I wrote this about the eventual recovery back in 2008 in Future House Prices.

As with any illness, the recovery is often plagued by symptoms of the disease and unwanted side effects. The recovery from the Great Housing Bubble will be no exception. The main problems will be experienced by those who bought at peak prices and did not go through the cleansing foreclosure process. As painful as foreclosure is to those who must endure it, foreclosure is the cure to the disease of the market. After foreclosure, a borrower is no longer burdened by high housing payments, and is free to move to find new work and spend income on consumer goods.

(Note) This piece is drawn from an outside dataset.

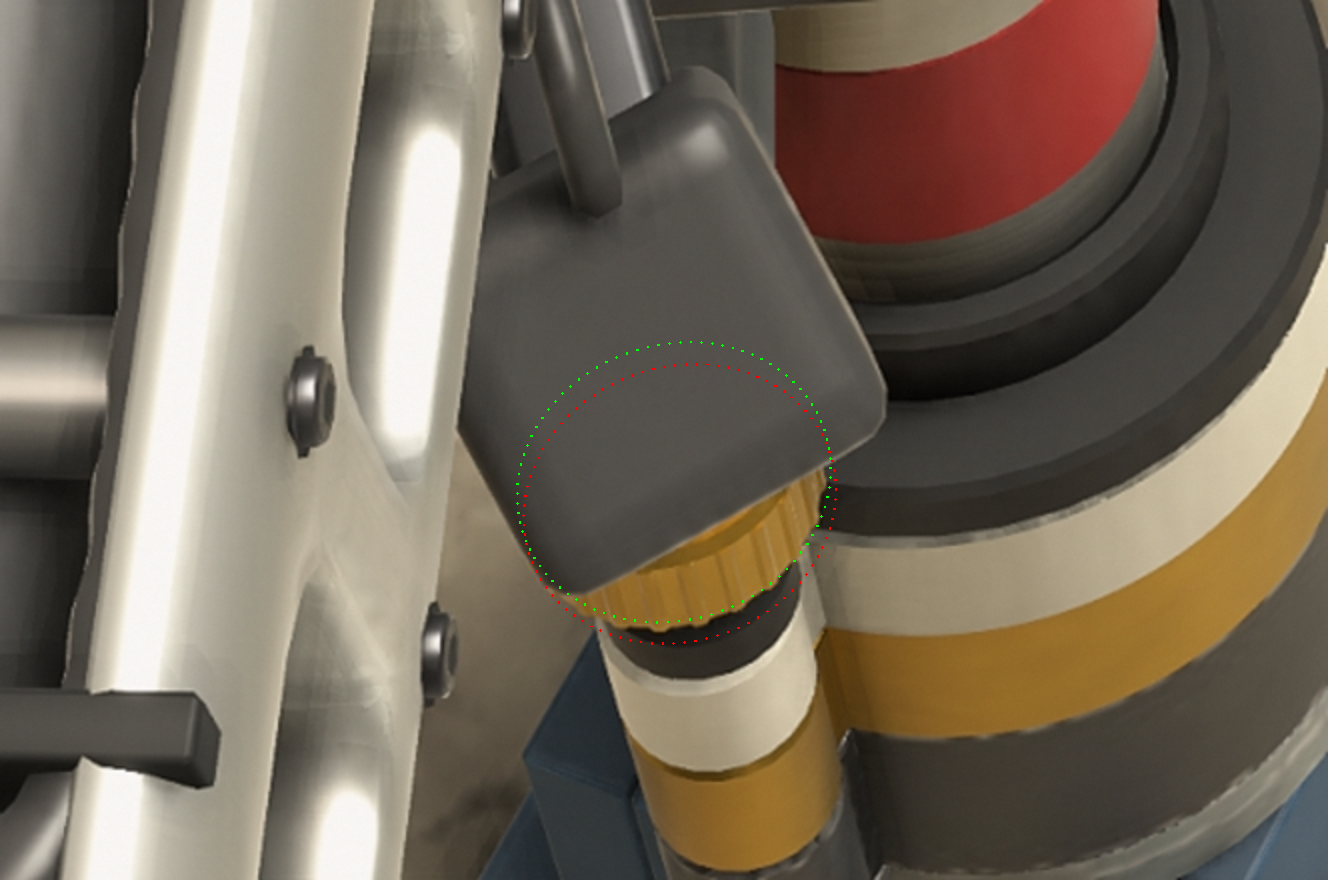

Houses will become America’s new debtor’s prisons. By the end of 2008, anyone who purchased between 2004 and 2007 will be underwater. Everyone who is underwater and making crushing home payments will be stuck in their homes until values climb back above their purchase price. Since there are a great many people in these circumstances and since each of these people are in at a different price point, each one will have a different term in debtor’s prison, but when their sentence is up, many will opt to sell to get out from under the crushing payments. Each of these people selling their homes keep prices from rising. This is the impact of overhead supply. It is also why the market will not see meaningful appreciation without capitulatory selling. People trapped in their homes cannot move to accept promotions or advancements in their careers, and people who are making large debt service payments have less discretionary income to spend. In an economy heavily dependent upon consumer spending, the impact of this loss of spending power will serve as a drag on economic growth. Aside from the broader economic ramifications, the heavily indebted will need to adjust to a lifestyle within their available after-tax and after-debt income. This will be a disheartening adjustment to many, particularly those who had become dependent upon mortgage equity withdrawal to sustain their lifestyles.

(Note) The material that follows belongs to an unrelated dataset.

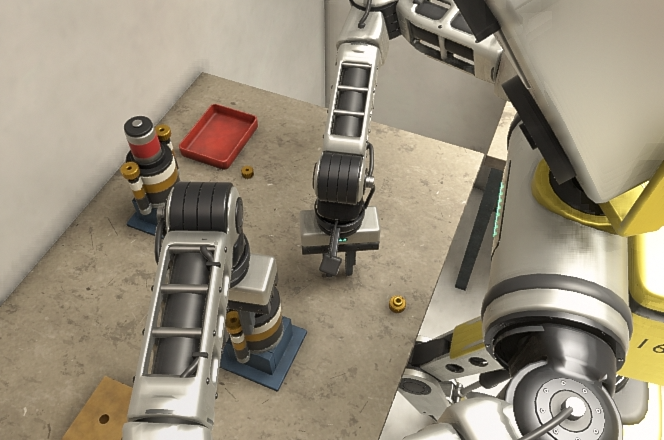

Loan modifications have relieved some of these problems, but they merely extend it for others. Each of these distressed properties represents another unit of overhead supply which will weigh on future appreciation.

Home prices may not return to peak until 2023

By Les Christie @CNNMoney September 26, 2012: 6:15 AM ET

NEW YORK (CNNMoney) — Home prices are showing signs of life, but have a long way to go to make up for losses from the housing bust.

U.S. home prices dropped by a third from the start of 2007 to the start of 2012, according to Fiserv, an analytics firm.

Fiserv forecasts prices will bounce back an average of 3.7% a year for the next five years — a rate that would still leave prices 20% below the peak. At that forecasted growth rate, the national average high of $238,000 would not be hit again until 2023.

Depending on what metric you use, the return to peak could be a few years away or a decade or more away. I originally predicted prices nationally would get back to peak levels in 2018 or 2019.

However with all the manipulation of the market, there is no telling when it will really get there.

It could take even longer in some areas. “In some hard-hit markets, prices could take decades to recover,” said Fiserv economist David Stiff.

Among those facing a long haul: Arizona, California, Florida and Nevada, the states most caught up in the speculative feeding frenzy of the mid-2000s.

Of those four states, Nevada and Florida will take the longest. They had some of the deepest declines, and they have more shadow inventory to absorb, particularly Florida where the backlog of foreclosures is enormous.

In California, for example, home prices should grow a little faster than the national average. Fiserv projects 4.4% gains during the next five years. But the hole is also deeper, with prices having fallen nearly 46% from early 2007 to early 2012. Break even won’t come until after 2026.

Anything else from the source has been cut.